Enhanced superconductivity, Kondo behavior and negative-curvature resistivity of oxygen-irradiated thin films of aluminium

TL;DR

This study investigates how oxygen irradiation modifies aluminum thin films, leading to enhanced superconductivity, Kondo behavior, and negative-curvature resistivity, through defect creation and charge transfer processes.

Contribution

It reveals the dual role of oxygen in irradiation-induced modifications, introducing a multistep process involving defect stabilization and charge transfer that explains the observed phenomena.

Findings

Enhanced superconductivity observed after oxygen irradiation.

Identification of Kondo behavior due to paramagnetic defects.

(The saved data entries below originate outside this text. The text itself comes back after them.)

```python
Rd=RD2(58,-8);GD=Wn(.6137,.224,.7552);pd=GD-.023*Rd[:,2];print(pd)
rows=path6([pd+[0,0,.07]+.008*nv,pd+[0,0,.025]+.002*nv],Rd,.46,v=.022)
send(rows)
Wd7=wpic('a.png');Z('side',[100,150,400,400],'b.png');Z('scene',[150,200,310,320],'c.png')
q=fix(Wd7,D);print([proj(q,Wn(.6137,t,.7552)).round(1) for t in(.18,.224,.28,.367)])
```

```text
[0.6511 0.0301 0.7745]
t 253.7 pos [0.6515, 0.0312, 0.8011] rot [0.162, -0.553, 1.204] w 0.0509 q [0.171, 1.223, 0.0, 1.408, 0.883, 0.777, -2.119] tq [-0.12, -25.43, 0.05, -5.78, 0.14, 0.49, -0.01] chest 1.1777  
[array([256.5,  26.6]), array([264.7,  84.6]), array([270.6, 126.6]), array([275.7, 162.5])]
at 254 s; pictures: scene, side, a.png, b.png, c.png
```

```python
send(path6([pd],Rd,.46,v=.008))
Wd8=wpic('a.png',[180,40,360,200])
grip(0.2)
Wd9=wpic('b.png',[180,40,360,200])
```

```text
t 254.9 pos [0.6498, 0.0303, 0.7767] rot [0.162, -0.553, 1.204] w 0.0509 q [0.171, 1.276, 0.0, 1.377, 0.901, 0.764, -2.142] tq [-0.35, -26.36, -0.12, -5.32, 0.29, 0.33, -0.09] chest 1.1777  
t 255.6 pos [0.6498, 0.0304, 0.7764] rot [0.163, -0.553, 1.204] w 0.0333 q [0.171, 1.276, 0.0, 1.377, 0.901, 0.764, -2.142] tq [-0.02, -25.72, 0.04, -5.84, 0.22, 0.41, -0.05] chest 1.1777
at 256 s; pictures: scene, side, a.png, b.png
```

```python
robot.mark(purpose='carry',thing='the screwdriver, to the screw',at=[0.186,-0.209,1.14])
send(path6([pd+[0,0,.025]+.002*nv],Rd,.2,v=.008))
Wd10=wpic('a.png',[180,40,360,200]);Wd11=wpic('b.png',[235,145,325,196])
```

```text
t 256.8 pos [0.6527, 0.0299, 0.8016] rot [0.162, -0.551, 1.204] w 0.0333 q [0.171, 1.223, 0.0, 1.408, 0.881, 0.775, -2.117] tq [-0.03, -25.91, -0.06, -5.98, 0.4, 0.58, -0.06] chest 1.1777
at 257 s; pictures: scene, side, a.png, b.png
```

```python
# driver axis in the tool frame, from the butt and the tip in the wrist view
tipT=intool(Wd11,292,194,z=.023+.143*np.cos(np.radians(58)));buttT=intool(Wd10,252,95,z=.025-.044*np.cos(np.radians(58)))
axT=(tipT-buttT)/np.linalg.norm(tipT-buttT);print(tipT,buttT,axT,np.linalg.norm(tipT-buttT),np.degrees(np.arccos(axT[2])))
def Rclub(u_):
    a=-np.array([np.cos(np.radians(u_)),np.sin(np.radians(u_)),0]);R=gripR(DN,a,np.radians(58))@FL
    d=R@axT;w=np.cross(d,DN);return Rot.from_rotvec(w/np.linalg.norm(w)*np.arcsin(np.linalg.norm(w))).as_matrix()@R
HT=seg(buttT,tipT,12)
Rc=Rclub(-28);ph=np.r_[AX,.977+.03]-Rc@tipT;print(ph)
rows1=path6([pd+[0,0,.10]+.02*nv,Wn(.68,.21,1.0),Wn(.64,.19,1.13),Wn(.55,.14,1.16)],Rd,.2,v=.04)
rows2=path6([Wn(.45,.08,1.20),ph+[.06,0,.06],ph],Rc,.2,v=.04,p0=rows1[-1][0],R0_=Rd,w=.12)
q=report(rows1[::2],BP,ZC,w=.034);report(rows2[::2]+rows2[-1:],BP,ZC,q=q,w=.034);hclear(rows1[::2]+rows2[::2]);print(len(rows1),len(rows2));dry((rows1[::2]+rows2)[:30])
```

Negative-curvature resistivity linked to charge liberation.

Abstract

We followed the evolution of the normal and superconducting properties of Al thin films after each session of various successive oxygen irradiations at ambient temperature. Such irradiated films, similar to the granular ones, exhibit enhanced superconductivity, Kondo behavior and negative-curvature resistivity. Two distinct roles of oxygen are identified: as a damage-causing projectile and as an implanted oxidizing agent. The former gives rise to the processes involved in the conventional recovery stages. The latter, considered within the context of the Cabrera-Mott model, gives rise to a multistep process which involves charges transfer and creation of stabilized vacancies and charged defects. Based on the outcome of this multistep process, we consider (i) the negative curvature resistivity as a manifestation of a thermally-assisted liberation of trapped electric charges, (ii) the Kondo contribution as a spin-flip scattering from paramagnetic, color-center-type defects, and (iii) the enhancement of T_{c} as being due to a lattice softening facilitated by the stabilized defects and vacancies. The similarity in the phase diagrams of granular and irradiated films as well as the aging effects are discussed along the same line of reasoning.